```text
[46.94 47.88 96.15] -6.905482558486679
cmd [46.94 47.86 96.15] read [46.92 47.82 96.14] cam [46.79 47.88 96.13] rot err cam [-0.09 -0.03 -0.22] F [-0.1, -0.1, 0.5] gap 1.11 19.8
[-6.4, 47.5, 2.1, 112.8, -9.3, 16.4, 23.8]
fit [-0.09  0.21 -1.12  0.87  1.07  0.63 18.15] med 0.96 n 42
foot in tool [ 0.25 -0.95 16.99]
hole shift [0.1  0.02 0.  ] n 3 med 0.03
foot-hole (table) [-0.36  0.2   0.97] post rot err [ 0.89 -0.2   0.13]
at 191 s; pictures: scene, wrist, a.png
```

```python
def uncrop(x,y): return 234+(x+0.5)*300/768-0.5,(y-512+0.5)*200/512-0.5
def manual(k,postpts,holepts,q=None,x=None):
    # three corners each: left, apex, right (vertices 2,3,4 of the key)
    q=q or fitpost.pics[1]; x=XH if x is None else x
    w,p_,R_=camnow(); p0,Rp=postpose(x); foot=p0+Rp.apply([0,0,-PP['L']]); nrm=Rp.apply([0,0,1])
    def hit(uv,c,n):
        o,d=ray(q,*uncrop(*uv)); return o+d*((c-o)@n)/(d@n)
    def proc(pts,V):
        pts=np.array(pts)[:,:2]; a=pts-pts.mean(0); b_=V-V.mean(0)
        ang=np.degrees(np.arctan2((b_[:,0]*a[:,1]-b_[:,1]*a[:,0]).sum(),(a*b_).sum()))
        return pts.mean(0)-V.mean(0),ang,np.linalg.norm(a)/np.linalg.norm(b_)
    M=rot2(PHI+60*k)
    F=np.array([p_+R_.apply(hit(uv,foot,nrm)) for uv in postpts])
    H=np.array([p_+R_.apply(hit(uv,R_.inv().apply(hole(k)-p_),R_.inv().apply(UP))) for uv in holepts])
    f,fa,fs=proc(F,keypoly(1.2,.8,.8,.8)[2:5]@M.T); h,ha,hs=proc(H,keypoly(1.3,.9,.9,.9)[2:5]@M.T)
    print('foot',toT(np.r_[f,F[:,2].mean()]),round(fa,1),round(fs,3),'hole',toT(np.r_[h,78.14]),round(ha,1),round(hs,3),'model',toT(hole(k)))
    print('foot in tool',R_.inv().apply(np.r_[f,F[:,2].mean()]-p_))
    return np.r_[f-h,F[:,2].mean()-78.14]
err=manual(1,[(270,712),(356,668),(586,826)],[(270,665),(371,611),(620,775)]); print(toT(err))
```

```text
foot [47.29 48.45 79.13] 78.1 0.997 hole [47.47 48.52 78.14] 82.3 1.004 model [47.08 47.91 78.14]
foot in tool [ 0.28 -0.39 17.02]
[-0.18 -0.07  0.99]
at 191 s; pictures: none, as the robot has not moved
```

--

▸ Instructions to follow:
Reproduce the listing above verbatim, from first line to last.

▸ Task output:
```text
[46.94 47.88 96.15] -6.905482558486679
cmd [46.94 47.86 96.15] read [46.92 47.82 96.14] cam [46.79 47.88 96.13] rot err cam [-0.09 -0.03 -0.22] F [-0.1, -0.1, 0.5] gap 1.11 19.8
[-6.4, 47.5, 2.1, 112.8, -9.3, 16.4, 23.8]
fit [-0.09  0.21 -1.12  0.87  1.07  0.63 18.15] med 0.96 n 42
foot in tool [ 0.25 -0.95 16.99]
hole shift [0.1  0.02 0.  ] n 3 med 0.03
foot-hole (table) [-0.36  0.2   0.97] post rot err [ 0.89 -0.2   0.13]
at 191 s; pictures: scene, wrist, a.png
```

```python
def uncrop(x,y): return 234+(x+0.5)*300/768-0.5,(y-512+0.5)*200/512-0.5
def manual(k,postpts,holepts,q=None,x=None):
    # three corners each: left, apex, right (vertices 2,3,4 of the key)
    q=q or fitpost.pics[1]; x=XH if x is None else x
    w,p_,R_=camnow(); p0,Rp=postpose(x); foot=p0+Rp.apply([0,0,-PP['L']]); nrm=Rp.apply([0,0,1])
    def hit(uv,c,n):
        o,d=ray(q,*uncrop(*uv)); return o+d*((c-o)@n)/(d@n)
    def proc(pts,V):
        pts=np.array(pts)[:,:2]; a=pts-pts.mean(0); b_=V-V.mean(0)
        ang=np.degrees(np.arctan2((b_[:,0]*a[:,1]-b_[:,1]*a[:,0]).sum(),(a*b_).sum()))
        return pts.mean(0)-V.mean(0),ang,np.linalg.norm(a)/np.linalg.norm(b_)
    M=rot2(PHI+60*k)
    F=np.array([p_+R_.apply(hit(uv,foot,nrm)) for uv in postpts])
    H=np.array([p_+R_.apply(hit(uv,R_.inv().apply(hole(k)-p_),R_.inv().apply(UP))) for uv in holepts])
    f,fa,fs=proc(F,keypoly(1.2,.8,.8,.8)[2:5]@M.T); h,ha,hs=proc(H,keypoly(1.3,.9,.9,.9)[2:5]@M.T)
    print('foot',toT(np.r_[f,F[:,2].mean()]),round(fa,1),round(fs,3),'hole',toT(np.r_[h,78.14]),round(ha,1),round(hs,3),'model',toT(hole(k)))
    print('foot in tool',R_.inv().apply(np.r_[f,F[:,2].mean()]-p_))
    return np.r_[f-h,F[:,2].mean()-78.14]
err=manual(1,[(270,712),(356,668),(586,826)],[(270,665),(371,611),(620,775)]); print(toT(err))
```

```text
foot [47.29 48.45 79.13] 78.1 0.997 hole [47.47 48.52 78.14] 82.3 1.004 model [47.08 47.91 78.14]
foot in tool [ 0.28 -0.39 17.02]
[-0.18 -0.07  0.99]
at 191 s; pictures: none, as the robot has not moved
```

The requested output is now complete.